On Vista platform (WDDM), GPU memory virtualization is possible. That is, multiple applications can allocate almost the whole GPU memory and WDDM will manage swapping data back to main memory.
New questions:
1. If the memory reserved in the context will be fully released after the application has been terminated, memory fragmentation should not exist. There must be some kind of data left in the memory.
2. Is there any way to restructure the GPU memory ?
The device memory available to your code at runtime is basically calculated as
Free memory = total memory
- display driver reservations
- CUDA driver reservations
- CUDA context static allocations (local memory, constant memory, device code)
- CUDA context runtime heap (in kernel allocations, recursive call stack, printf buffer, only on Fermi and newer GPUs)
- CUDA context user allocations (global memory, textures)
if you are getting an out of memory message, then it is likely that one or more of the first three items is consuming most of the GPU memory before your user code ever tries to get memory in the GPU. If, as you have indicated, you are not running on a display GPU, then the context static allocations are the most likely source of your problem.
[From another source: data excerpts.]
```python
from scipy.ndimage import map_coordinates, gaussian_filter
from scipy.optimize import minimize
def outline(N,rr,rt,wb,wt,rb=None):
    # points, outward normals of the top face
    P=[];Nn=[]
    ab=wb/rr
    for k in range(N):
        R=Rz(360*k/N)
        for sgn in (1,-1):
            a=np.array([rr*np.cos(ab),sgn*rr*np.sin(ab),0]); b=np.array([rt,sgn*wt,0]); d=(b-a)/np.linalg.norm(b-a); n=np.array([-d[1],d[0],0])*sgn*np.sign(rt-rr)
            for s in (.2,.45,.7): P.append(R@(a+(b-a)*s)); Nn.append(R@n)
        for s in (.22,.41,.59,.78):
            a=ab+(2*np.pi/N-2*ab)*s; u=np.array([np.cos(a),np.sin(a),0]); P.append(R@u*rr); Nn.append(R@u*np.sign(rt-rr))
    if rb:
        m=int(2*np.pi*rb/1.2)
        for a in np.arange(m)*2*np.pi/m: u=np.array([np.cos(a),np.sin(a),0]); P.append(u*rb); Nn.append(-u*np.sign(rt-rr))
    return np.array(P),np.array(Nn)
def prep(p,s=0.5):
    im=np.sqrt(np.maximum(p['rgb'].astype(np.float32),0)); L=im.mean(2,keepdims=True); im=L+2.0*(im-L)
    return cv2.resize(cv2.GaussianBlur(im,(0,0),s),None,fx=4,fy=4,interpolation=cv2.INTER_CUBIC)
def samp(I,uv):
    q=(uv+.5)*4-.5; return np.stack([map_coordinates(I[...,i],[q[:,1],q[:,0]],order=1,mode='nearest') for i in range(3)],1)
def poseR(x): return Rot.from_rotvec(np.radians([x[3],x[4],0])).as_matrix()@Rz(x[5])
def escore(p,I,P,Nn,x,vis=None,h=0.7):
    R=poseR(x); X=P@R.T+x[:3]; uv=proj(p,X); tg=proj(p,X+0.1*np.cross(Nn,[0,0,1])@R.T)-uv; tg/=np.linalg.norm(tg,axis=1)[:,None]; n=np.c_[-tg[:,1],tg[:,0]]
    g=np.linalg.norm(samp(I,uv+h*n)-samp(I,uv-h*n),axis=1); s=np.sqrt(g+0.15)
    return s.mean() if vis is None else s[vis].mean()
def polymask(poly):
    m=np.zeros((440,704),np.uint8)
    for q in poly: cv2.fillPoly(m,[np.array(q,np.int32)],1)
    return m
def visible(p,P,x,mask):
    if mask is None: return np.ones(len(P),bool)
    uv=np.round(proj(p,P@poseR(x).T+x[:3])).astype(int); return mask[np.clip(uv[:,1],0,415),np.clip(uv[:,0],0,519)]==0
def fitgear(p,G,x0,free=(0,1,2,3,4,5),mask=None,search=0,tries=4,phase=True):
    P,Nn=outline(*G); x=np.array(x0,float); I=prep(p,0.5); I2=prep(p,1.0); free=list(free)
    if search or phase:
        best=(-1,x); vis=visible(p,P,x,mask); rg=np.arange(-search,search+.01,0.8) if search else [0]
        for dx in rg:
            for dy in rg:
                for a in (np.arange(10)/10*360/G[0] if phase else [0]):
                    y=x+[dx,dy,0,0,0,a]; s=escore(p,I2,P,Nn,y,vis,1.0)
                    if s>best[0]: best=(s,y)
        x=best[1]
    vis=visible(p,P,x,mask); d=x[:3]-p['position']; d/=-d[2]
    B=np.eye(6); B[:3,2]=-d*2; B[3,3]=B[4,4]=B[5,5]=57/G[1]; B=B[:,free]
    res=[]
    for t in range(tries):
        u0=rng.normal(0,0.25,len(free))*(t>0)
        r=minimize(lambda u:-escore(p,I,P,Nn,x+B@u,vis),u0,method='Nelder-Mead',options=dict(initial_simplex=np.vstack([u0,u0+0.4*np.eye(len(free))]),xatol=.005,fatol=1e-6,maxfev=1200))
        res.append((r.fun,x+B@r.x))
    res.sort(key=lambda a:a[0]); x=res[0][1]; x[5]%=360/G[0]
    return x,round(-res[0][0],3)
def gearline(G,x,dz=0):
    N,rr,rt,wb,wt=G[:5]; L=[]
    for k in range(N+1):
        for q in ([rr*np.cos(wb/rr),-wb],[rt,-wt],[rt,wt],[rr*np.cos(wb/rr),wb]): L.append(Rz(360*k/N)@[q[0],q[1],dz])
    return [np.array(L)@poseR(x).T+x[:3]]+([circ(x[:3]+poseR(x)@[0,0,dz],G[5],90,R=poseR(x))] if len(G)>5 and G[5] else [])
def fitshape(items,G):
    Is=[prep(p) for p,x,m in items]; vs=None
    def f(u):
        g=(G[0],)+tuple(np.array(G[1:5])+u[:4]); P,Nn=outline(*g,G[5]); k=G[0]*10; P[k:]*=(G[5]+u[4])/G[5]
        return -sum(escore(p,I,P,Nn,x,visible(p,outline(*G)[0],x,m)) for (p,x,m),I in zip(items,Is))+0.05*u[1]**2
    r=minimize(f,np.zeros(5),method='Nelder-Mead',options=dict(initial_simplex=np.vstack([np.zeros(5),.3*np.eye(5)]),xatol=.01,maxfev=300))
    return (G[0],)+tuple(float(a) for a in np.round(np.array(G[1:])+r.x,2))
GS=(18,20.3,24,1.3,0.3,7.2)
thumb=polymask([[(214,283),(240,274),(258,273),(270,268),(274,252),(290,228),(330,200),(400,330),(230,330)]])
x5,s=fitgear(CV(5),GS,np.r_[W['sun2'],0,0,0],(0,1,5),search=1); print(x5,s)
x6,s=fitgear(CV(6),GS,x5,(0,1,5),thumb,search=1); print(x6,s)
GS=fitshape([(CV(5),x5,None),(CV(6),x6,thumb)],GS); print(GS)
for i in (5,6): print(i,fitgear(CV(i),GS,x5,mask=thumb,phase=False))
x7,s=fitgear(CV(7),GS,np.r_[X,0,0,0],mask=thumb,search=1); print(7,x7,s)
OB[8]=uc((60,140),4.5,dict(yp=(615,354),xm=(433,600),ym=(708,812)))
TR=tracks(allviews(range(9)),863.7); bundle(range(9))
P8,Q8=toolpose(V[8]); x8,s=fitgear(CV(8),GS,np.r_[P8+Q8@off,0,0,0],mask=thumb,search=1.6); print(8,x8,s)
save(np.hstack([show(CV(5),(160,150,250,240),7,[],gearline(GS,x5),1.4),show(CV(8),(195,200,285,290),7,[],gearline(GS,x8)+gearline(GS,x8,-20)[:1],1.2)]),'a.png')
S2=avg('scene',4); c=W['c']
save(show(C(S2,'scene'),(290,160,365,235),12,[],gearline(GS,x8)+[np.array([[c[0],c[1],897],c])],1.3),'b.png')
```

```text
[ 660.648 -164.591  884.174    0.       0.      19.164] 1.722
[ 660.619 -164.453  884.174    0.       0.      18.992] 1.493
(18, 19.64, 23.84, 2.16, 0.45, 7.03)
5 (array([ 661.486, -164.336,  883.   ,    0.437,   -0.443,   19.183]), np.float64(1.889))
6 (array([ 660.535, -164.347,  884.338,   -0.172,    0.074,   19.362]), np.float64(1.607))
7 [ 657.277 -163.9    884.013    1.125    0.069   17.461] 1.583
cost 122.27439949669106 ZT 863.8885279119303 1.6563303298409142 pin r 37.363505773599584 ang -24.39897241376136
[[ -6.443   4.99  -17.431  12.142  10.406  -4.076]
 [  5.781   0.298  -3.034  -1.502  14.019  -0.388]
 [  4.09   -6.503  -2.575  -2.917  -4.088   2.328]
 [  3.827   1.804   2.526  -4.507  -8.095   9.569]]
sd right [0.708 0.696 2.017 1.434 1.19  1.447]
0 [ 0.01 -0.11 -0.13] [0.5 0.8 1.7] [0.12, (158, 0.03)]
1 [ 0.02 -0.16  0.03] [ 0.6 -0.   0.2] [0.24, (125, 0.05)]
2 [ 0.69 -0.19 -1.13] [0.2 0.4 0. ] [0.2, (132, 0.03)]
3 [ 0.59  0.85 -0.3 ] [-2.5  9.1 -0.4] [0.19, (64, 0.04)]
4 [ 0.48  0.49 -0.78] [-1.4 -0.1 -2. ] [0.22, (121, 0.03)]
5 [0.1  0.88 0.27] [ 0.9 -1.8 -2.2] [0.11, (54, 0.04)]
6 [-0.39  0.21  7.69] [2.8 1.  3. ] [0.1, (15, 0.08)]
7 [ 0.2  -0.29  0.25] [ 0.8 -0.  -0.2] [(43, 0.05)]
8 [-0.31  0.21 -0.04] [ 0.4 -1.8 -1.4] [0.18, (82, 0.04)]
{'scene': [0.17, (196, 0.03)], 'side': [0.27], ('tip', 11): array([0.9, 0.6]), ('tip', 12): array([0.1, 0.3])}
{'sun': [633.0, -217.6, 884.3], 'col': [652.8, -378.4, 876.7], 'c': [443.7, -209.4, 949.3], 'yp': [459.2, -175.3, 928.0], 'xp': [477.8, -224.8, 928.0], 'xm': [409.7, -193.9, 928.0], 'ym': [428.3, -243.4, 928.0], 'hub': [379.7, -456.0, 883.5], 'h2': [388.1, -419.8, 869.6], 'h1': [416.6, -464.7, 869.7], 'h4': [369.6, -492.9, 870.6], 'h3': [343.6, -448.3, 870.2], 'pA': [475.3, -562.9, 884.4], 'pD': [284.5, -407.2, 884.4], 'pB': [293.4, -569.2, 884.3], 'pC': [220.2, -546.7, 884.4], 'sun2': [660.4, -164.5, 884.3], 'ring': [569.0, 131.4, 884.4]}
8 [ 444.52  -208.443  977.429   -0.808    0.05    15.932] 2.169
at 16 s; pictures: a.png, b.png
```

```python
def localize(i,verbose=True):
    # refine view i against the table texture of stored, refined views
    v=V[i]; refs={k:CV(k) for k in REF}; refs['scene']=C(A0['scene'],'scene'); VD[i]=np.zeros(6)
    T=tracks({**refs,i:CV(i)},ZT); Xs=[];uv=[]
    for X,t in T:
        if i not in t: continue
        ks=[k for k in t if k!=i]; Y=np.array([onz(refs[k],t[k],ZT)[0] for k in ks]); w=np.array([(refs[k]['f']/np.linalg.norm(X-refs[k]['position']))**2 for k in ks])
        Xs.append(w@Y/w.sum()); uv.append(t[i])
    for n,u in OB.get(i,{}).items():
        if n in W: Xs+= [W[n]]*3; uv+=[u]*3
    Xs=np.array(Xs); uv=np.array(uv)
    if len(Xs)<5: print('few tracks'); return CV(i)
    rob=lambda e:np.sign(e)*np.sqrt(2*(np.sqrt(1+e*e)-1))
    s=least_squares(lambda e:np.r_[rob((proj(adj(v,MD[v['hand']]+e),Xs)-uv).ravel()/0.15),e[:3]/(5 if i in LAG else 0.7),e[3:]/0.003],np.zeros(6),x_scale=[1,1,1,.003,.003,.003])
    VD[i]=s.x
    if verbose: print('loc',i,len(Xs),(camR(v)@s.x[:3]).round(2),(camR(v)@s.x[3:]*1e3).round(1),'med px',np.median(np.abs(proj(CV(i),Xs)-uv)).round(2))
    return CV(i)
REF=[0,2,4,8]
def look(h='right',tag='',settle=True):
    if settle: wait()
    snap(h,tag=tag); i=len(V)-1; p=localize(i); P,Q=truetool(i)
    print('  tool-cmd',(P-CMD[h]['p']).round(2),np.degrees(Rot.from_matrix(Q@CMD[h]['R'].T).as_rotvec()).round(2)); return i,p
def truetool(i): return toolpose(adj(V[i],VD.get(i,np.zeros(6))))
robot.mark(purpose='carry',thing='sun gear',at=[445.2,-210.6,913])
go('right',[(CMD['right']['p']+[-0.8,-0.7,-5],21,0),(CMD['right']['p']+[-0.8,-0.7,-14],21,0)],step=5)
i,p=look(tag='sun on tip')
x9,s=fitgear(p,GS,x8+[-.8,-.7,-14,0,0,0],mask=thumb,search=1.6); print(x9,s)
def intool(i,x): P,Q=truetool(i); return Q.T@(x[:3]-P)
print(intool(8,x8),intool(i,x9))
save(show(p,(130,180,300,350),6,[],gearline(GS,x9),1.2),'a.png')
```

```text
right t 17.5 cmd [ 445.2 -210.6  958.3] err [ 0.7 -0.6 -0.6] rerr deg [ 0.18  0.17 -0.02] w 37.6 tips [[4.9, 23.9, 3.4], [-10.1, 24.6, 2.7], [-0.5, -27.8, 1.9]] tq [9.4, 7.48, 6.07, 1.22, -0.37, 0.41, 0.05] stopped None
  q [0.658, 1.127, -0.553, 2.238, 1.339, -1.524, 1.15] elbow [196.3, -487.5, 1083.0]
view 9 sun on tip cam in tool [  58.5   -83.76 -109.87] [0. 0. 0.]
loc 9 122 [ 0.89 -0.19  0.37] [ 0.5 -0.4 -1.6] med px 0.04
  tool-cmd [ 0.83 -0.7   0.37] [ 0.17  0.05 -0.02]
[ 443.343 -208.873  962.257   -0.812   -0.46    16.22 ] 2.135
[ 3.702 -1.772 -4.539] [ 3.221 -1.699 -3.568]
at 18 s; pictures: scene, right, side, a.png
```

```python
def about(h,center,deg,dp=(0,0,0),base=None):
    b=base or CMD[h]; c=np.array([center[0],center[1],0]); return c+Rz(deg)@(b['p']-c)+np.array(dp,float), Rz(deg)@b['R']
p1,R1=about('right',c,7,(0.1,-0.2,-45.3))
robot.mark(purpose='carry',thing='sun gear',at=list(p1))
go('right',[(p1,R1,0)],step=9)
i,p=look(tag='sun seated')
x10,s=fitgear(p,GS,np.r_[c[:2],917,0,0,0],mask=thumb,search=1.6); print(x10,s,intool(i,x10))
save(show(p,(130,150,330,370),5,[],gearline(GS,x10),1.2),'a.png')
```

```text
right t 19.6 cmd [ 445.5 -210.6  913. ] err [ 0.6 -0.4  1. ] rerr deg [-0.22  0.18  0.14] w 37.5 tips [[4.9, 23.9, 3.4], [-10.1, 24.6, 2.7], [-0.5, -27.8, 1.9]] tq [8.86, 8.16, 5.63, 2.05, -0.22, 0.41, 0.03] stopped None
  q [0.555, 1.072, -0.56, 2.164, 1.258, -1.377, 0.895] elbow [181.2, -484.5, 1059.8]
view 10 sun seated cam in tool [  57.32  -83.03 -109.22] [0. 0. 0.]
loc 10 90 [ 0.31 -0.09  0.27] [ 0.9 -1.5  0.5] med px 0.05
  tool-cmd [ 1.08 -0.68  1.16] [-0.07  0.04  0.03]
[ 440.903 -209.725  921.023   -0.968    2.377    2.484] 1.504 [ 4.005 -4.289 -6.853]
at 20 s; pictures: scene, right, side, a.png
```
CUDA works by pre-allocating all the memory a context requires at the time the context is established on the device. There are a lot of things which get allocated to support a context, but the single biggest consumer in a context is local memory. The runtime must reserve the maximum amount of local memory which any kernel in a context will consume for the maximum number of threads which each multiprocessor can run simultaneously, for each multiprocess on the device. This can run into hundreds of Mb of memory if a local memory heavy kernel is loaded on a device with a lot of multiprocessors.
The best way to see what might be going on is to write a host program with no device code which establishes a context and calls cudaMemGetInfo. That will show you how much memory the device has with the minimal context overhead on it. Then run you problematic code, adding the same cudaMemGetInfo call before the first cudaMalloc call that will then give you the amount of memory your context is using. That might let you get a handle of where the memory is going. It is very unlikely that fragmentation is the problem if you are getting failure on the first cudaMalloc call.
GPU off-chip memory is separated in global, local and constant memory. This three memory types are a virtual memory concept. Global memory is free for all threads, local is just for one thread only (mostly used for register spilling) and constant memory is cached global memory (writable only from host code). Have a look at 5.3.2 from the CUDA C Programming Guide.
EDIT: removed
Memory allocated via cudaMalloc does never overlap. For the memory a kernel allocates during runtime should be enough memory available. If you are out of memory and try to start a kernel (only a guess from me) you should get the "unknown error" error message. The driver than was unable to start and/or executes the kernel.